Wow. Looks like he was just like us, driving our cars in ignorant dreams ofsafety, while we are carrying that gasoline. And some times, awful things happen.
He's a frigging *astronaut* for crying out loud. Bolden flew on the damned thing four times and commanded two missions. Yet even I knew the RCC panels weren't six inches thick back in 1981 when I studied the shuttle program for a school project. If a 13-year old kid can find this out with a minimum of effort and no Internet, what's his excuse? At any time he could have walked over to one of the OMFs and held an RCC panel in his own hands. A more apt automotive analogy would be to compare Bolden's knowledge of his vehicle to that of a race car driver. I challenge you to show me such a driver that doesn't know his car intimately, inside and out.
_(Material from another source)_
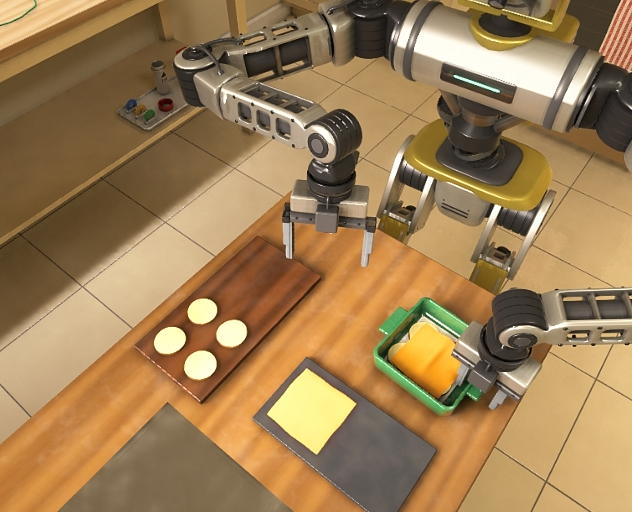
The shedding foam was seen as a low mass substance that would bounce off the shuttle, especially given that the differential speeds between it and the still accelerating rocket were not as large as if it was not moving at all.
During the last launch of Atlantis four months prior to Columbia's last flight, a piece of shed bipod foam put a three-inch deep dent into one of the SRB attach rings, which are half an inch thick and made of steel, so there was documented evidence that shed foam could cause substantial damage prior to Columbia's flight. And yes, this was brought to management's attention as something to be concerned about.
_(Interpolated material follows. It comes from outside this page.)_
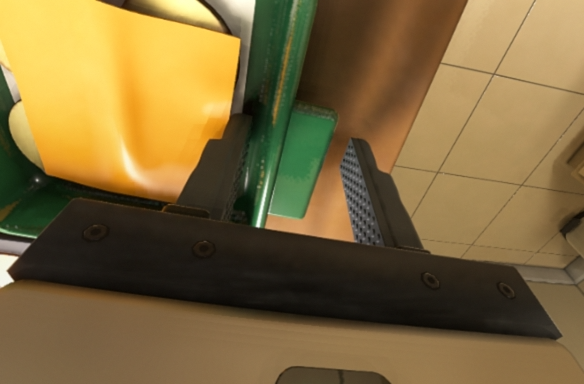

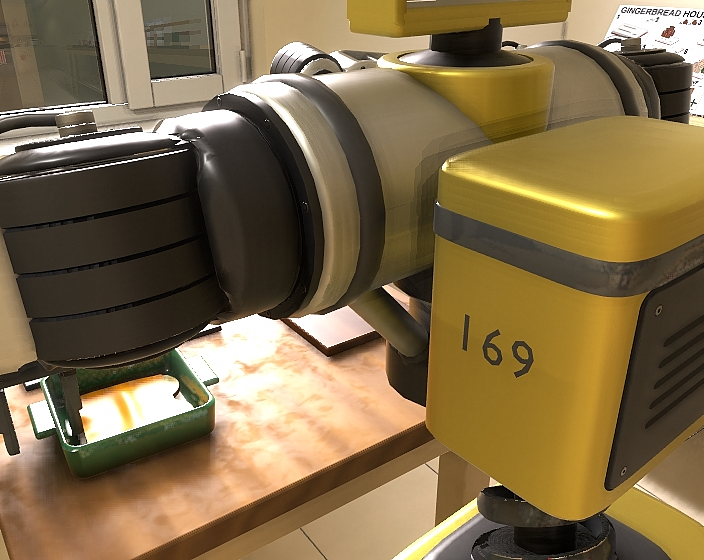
And while it's quite easy to sit back and declare the shuttle designers assholes because no one in their right mind would ever design a leading edge tile so thin - do you know the physical aspects of creating those ceramic tiles? The aspects of attaching them to the vehicle? Or do you figure that they purposely designed them so thin so as to create a failure mode? That my friend, would merit criminal prosecution.
I'm not criticizing the designers. I'm criticizing the management that decided it was safe to fly in the face of documented issues that suggested otherwise without even looking into them.